Originally created 06/04/06

Today's cell phones are versatile

They don't have toothpicks, but today's cell phones are being touted as the Swiss Army knives of the 21st century.

"It's your Web access point, it's your camera, it's your television set and it's your e-mail," said Joe Farren, the spokesman for CTIA - The Wireless Association.

The cell phone is no longer just for dialing up friends, family and business contacts. That's old school.

"It used to be about a wireless phone," said Jeff Kagan, an Atlanta-based telecommunications analyst. "Now, if you think about the advertisements, they don't advertise phones. They show you downloading and playing games, taking pictures - doing things you couldn't do before."

In 2005, nontelephone services (text messaging, games, music, etc.) jumped a whopping 86 percent and accounted for $8.6 billion in sales nationwide, compared with $4.6 billion in 2004, Mr. Farren said. Five years ago, these services generated only $200 million a year, he said.

That number is likely to increase as the device evolves, Mr. Farren said.

Cell phone companies continue to add features, at an added price, that include fuel price listings, weather reports and Global Positioning System tracking.

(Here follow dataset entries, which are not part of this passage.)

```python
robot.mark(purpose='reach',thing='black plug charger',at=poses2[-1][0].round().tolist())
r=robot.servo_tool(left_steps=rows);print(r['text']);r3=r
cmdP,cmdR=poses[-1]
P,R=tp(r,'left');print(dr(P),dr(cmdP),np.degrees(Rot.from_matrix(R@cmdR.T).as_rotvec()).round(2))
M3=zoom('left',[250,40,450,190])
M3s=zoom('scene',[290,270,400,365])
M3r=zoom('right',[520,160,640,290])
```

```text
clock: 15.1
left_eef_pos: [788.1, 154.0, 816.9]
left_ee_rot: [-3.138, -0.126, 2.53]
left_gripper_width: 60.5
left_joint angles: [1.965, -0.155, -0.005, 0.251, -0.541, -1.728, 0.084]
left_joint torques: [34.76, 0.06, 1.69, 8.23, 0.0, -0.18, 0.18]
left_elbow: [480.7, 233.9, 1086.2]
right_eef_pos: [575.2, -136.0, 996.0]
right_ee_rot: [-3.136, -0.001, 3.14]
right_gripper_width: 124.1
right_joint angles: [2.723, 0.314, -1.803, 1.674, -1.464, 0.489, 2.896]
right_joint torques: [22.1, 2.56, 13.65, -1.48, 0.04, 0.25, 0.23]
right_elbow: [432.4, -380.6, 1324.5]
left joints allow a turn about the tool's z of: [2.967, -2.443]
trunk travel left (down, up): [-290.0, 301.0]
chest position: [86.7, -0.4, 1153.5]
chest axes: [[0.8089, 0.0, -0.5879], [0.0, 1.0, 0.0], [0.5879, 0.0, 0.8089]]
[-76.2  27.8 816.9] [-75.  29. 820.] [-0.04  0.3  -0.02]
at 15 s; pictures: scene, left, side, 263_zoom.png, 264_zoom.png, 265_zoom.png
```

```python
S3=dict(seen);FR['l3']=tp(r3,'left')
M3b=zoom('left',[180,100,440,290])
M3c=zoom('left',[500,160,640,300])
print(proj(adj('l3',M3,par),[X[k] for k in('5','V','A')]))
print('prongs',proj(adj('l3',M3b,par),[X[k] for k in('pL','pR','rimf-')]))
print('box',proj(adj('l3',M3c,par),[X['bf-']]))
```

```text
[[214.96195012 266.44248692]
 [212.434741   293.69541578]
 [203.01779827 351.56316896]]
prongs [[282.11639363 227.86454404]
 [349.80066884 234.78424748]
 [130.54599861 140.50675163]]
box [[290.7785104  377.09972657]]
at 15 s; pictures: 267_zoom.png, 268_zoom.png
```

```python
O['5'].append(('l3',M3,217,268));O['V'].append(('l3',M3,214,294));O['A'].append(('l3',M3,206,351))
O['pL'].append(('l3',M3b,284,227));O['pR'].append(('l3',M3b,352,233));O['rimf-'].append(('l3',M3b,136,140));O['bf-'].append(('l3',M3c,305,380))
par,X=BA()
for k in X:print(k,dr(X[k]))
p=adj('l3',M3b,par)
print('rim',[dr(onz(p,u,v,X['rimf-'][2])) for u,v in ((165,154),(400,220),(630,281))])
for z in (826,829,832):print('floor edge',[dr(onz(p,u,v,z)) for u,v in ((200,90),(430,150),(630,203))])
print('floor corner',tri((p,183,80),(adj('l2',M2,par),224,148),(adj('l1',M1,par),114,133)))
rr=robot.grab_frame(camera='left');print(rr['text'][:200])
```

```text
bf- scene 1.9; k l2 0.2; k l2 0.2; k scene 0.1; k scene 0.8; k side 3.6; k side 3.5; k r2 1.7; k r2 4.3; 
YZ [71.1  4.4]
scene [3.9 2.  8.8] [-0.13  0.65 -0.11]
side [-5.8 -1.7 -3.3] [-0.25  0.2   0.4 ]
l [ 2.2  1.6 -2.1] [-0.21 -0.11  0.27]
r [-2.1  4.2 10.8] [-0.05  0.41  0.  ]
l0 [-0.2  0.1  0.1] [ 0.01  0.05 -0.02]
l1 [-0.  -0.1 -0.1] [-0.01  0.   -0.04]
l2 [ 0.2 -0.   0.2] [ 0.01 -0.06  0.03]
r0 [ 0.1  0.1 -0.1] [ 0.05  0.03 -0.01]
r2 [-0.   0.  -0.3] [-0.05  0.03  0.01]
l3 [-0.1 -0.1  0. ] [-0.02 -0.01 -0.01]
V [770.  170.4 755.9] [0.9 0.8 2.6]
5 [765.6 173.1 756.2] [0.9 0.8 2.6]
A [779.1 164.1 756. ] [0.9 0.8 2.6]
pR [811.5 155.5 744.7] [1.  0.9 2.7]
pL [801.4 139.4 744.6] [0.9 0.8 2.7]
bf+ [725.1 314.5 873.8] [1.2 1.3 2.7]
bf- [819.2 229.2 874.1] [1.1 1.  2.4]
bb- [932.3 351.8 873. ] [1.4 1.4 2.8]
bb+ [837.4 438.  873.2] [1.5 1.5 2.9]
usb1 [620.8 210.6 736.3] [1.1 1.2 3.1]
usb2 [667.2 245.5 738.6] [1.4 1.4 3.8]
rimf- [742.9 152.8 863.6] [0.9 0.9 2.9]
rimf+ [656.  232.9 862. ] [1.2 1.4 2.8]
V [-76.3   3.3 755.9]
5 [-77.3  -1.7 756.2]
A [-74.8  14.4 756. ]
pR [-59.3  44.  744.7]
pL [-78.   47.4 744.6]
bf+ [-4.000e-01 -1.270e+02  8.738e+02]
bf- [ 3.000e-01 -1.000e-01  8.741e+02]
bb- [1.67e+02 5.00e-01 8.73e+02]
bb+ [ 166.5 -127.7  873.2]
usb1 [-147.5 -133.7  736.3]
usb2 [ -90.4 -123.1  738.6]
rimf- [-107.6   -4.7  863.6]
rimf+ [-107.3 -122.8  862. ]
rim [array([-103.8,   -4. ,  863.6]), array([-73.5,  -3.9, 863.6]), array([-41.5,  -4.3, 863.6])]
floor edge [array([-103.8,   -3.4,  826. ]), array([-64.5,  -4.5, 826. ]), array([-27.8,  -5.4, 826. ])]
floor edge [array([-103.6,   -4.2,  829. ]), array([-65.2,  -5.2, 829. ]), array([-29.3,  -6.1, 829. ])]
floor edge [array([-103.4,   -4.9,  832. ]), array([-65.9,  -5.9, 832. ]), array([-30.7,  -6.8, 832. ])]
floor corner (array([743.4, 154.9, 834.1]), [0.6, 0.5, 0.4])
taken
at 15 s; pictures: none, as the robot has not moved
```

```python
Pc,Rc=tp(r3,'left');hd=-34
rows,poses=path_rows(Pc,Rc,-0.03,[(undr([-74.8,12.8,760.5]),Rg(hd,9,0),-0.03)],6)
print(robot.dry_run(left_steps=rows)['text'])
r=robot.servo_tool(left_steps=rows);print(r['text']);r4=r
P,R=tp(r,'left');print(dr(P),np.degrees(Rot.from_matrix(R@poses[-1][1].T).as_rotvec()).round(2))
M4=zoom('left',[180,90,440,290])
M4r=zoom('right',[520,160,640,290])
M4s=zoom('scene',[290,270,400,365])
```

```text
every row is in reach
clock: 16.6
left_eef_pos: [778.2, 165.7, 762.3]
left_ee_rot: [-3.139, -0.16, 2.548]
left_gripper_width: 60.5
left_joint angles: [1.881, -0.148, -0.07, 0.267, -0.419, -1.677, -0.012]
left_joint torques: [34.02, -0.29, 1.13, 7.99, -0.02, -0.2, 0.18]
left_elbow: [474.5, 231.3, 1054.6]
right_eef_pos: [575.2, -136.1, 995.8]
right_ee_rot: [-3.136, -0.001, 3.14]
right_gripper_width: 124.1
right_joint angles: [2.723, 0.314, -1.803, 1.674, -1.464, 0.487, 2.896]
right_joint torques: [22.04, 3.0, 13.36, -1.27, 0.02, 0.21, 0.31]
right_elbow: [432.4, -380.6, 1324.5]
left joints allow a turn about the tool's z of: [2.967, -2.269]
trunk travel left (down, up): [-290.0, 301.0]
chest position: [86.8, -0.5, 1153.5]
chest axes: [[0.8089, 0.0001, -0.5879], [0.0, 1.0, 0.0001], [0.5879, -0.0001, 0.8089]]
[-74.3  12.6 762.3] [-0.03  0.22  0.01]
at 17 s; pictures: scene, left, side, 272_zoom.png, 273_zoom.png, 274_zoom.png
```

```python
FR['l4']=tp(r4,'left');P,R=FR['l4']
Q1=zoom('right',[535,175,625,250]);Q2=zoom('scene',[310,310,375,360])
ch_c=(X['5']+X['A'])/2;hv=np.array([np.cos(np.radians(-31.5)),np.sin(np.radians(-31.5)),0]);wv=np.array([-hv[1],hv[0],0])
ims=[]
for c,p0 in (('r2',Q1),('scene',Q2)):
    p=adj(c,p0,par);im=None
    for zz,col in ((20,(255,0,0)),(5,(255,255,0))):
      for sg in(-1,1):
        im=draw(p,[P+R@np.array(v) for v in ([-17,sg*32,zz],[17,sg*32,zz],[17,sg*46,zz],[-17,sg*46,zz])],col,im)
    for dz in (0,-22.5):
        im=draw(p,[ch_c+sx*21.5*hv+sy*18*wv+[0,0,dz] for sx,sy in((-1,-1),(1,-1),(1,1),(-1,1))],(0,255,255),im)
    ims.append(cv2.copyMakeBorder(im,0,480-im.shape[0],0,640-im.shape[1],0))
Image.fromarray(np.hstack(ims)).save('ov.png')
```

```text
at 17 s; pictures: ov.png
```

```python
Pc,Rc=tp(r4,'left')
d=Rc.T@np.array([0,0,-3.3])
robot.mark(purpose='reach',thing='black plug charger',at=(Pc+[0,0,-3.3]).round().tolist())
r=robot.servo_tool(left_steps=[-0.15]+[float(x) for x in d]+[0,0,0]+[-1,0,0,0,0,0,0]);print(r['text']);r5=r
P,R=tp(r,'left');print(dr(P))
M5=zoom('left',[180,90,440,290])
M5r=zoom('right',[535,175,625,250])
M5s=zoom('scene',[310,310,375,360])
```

Philosophically, the cell phone is becoming an extension of oneself, Cingular spokeswoman Dawn Benton said. Cell companies can reap the benefits of accessories, whether it's a panda bear carrying case or bling such as gemstones or adhesive "cell phone tattoos," she said.

Though data are sparse, Ms. Benton said Bluetooth technology is driving much of today's accessory sales. You typically can mark a Bluetooth user by the ear piece the user wears.

"Since more people are walking around with them in their ears, it's raising awareness," Ms. Benton said.

Bluetooth technology, installed in many phones on the market, enables a wireless, hands-free connection among a laptop, cell phone and other Bluetooth users.

The days of using an ear piece with a wire are numbered, said Stephan Swafford, Verizon Wireless' east Georgia district manager.

"Our new phones don't even have a headphone jack," he said.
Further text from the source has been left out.